Dr. Amy Bishop
AP
The state's Norfolk District Attorney, William R. Keating, on Thursday requested a judicial inquest into the death of brother Seth Bishop, which previously was ruled accidental, reports the Boston Globe.
And, in a case that continues to fascinate, according to a New York Times report this week, shortly after Bishop's arrest in the Huntsville, Ala., incident became known, campus police received a series of unsettling reports about Dr. Bishop, 45, a neuroscientist with a Harvard Ph.D. Among them was one from several biology-department insiders who warned that she may have booby-trapped the university's science building with a type of "herpes bomb" to spread the hazardous virus, according to police.

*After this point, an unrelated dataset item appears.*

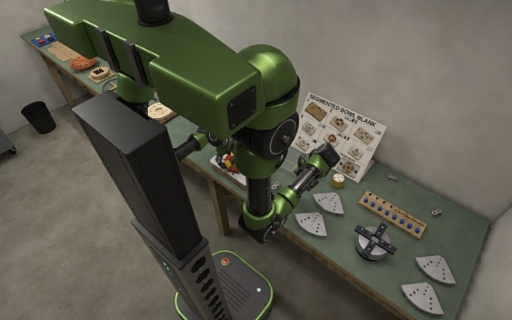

Re-Examining the Brother's Death
In regard to the brother's shooting, Keating said at a Thursday press conference that serious mistakes were likely made in the initial investigation of Seth Bishop's death, and that witnesses gave conflicting stories describing the crime scene – making the DA wonder if perhaps the tragedy in Alabama could have been avoided has a more thorough probe occurred in 1986. "We owe this process to the Commonwealth," Keating said. "We also owe this to the grieving families in Alabama."According to records, Bishop took her father's shotgun on Dec. 6, 1986, loaded it in her bedroom, and then fatally shot her brother in the kitchen of the family's Braintree, Mass., home. She followed by running to a car dealership, where she held two workers at gunpoint and demanded a car.
Keating further stated that attempts by his office to interview Amy Bishop's parents – mother Judy (the only eyewitness) and father Samuel (a material witness) – were declined. Their attorney, Bryan J. Stevens, also declined comment.
Many Questions Raised
An inquest into the 1986 death will remain closed to the public, though findings could be announced. According to the Globe Keating may then choose to offer evidence to a grand jury, which could indict Bishop for homicide, the only crime for which there is no statute of limitations.U.S. Representative William D. Delahunt, who was Norfolk District attorney in 1986, earlier this week pointed a finger at Braintree Police for leading him to rule Seth Bishop's death accidental, but now supports a new inquest, "given the many questions that have been raised surrounding the death of Seth Bishop and its immediate aftermath, combined with the review by the DA and the lack of cooperation from Judith and Samuel Bishop."
Further related to Amy Bishop, on Thursday federal prosecutors announced a new review of a 1993 case in which a Harvard neurobiology professor who supervised Bishop received two pipe bombs in the mail three weeks after he terminated her job at the lab. The bombs did not go off, and there were no injuries. Although Bishop and her husband, James Anderson, were questioned, no one was ever charged in the case.